Но Глаурунг был тут. Он лежал, укрывшись в проходе, что вел вглубь дворца от разрушенных Врат, и давно уже заметил соглядатаев, хотя немногие в Средиземье различили бы их на таком расстоянии. Но жуткие глаза Дракона видели дальше орлиных, гораздо дальше дальнозорких эльфов; он даже знал, что часть их остались позади, на голой вершине Амон Этир.
И вот, когда Маблунг пробирался среди скал, ища, как бы перейти реку по камням, оставшимся от моста, Глаурунг выполз наружу, полыхнув пламенем, и спустился в реку. Послышалось шипение и к небу поднялись клубы пара; Маблунга и его спутников, что прятались поблизости, окутало слепой мглой и жутким зловонием; и большинство из них бросились бежать в сторону Дозорного холма. Но Маблунг отполз в сторону и притаился за скалой, пережидая, пока Глаурунг переберется через реку, и остался там — у него было еще одно дело. Теперь он знал, что Глаурунг действительно живет в Нарготронде; но ему было велено по возможности также разузнать о судьбе сына Хурина; и потому он, набравшись мужества, решил перебраться через реку, когда Глаурунг уползет, и осмотреть чертоги Фелагунда. Он ведь думал, что сделал все, чтобы сберечь Морвен и Ниэнор: Глаурунга заметят издалека и, должно быть, всадники уже мчатся к Дориату.

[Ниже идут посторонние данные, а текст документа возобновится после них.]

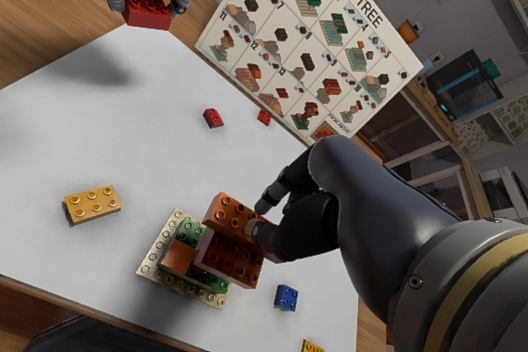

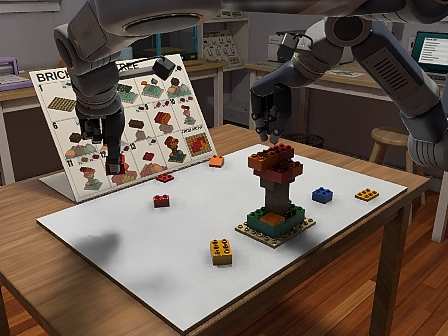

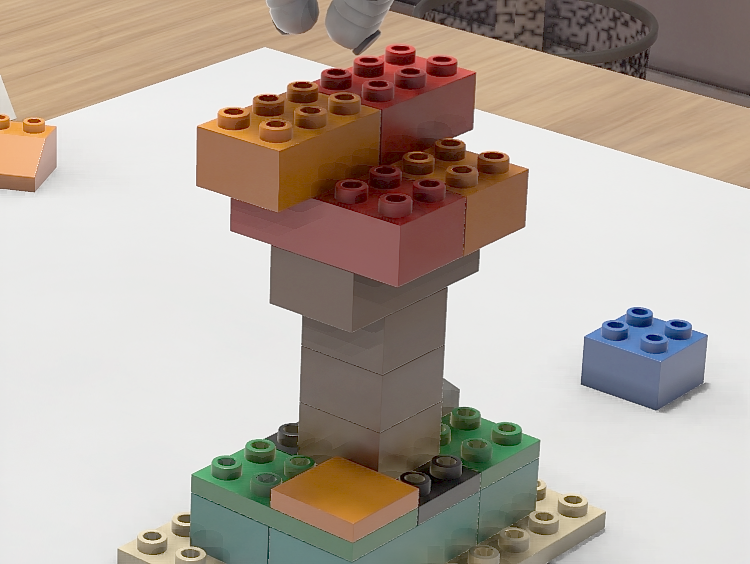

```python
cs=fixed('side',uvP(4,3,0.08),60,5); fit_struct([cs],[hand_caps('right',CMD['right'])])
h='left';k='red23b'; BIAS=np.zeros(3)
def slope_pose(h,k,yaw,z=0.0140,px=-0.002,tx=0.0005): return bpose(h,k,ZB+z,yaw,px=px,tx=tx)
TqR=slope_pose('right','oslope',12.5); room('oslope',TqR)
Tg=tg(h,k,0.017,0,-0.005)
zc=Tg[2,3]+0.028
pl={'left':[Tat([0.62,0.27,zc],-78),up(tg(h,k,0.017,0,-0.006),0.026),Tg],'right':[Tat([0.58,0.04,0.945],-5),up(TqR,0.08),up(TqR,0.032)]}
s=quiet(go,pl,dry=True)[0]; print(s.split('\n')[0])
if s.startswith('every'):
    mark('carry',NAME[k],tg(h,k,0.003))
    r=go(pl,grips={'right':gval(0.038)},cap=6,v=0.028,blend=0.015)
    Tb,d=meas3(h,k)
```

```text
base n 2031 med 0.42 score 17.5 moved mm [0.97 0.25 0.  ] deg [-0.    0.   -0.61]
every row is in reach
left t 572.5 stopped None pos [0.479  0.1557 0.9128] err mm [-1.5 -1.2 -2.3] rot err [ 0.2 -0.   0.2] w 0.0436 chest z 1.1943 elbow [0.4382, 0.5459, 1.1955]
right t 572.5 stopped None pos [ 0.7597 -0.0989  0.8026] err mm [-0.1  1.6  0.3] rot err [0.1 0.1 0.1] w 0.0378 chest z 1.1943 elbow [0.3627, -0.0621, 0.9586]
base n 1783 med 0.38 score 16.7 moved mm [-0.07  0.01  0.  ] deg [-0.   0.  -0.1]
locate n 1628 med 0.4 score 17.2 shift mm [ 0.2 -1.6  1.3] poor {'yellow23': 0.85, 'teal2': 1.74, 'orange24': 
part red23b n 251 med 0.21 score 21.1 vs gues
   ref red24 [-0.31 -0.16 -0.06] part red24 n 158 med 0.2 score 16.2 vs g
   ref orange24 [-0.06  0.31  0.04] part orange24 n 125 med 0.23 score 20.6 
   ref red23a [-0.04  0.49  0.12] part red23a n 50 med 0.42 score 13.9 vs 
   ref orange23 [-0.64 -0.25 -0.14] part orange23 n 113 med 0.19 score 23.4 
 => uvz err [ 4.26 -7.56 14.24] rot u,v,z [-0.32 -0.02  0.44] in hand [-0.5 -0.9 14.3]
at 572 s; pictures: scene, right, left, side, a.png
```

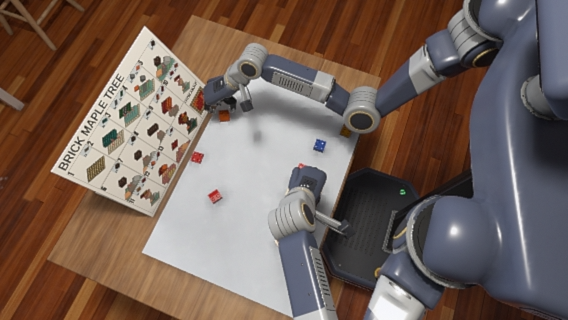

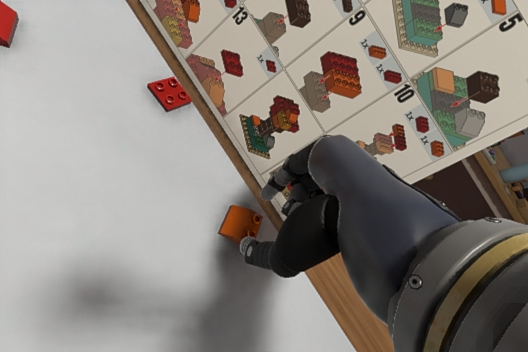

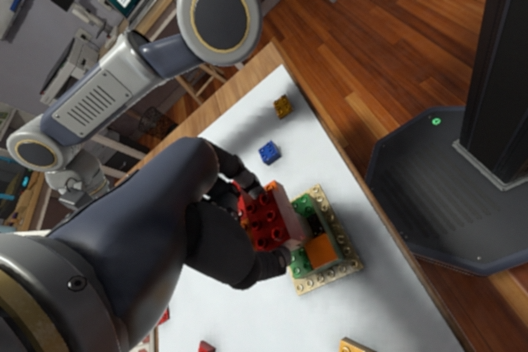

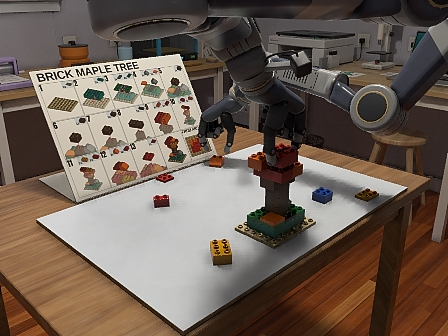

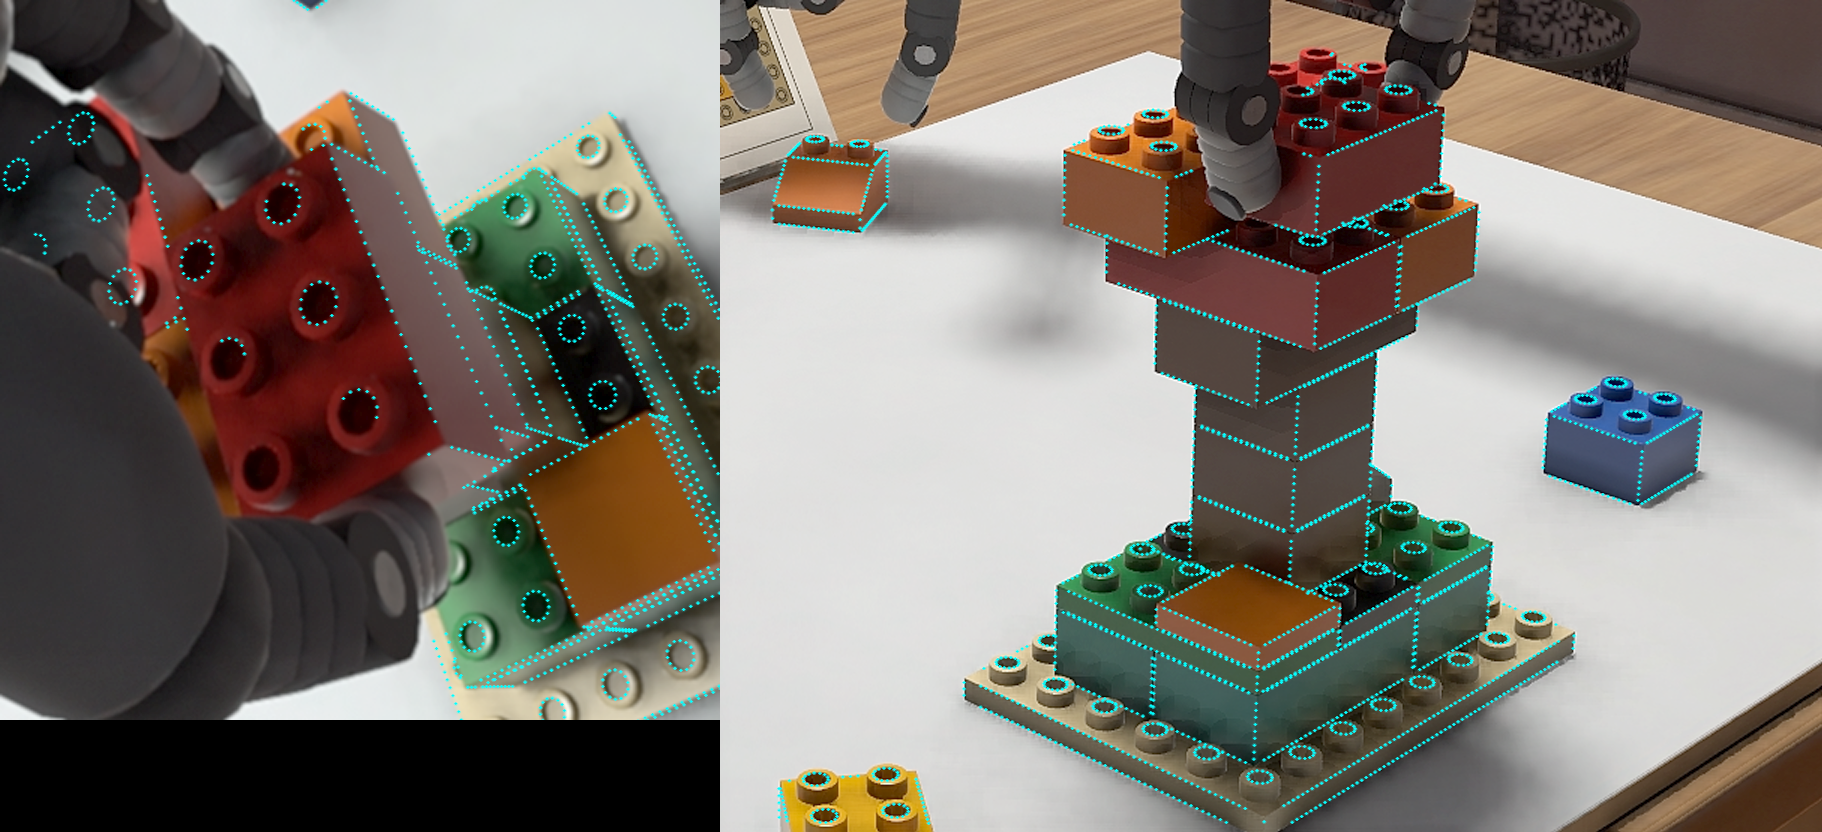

Глаурунг прополз мимо — огромный силуэт в тумане; он полз очень быстро — то был змей могучий, но очень гибкий. Маблунг переправился через Нарог с великой опасностью; а в это время наблюдатели на Амон Этир увидели Дракона и ужасно испугались. Они велели Морвен и Ниэнор тотчас, без пререканий, садиться в седло, и собирались бежать, как было велено. Но не успели они спуститься на равнину, как порыв ветра принес пар и вонь, какой ни один конь не вынесет. Кони, ослепленные мглой, взбесились от запаха Дракона, сделались неуправляемыми и заметались. Стражники рассеялись и потеряли друг друга; многих кони разбили о стволы. Ржанье коней и крики всадников достигли ушей Глаурунга; и он был весьма доволен.
Один из эльфов, борясь с конем, видел как во мгле мимо пронеслась владычица Морвен, серая тень на бешеном скакуне; но она скрылась во мраке, крича "Ниэнор!" и больше они ее не видели.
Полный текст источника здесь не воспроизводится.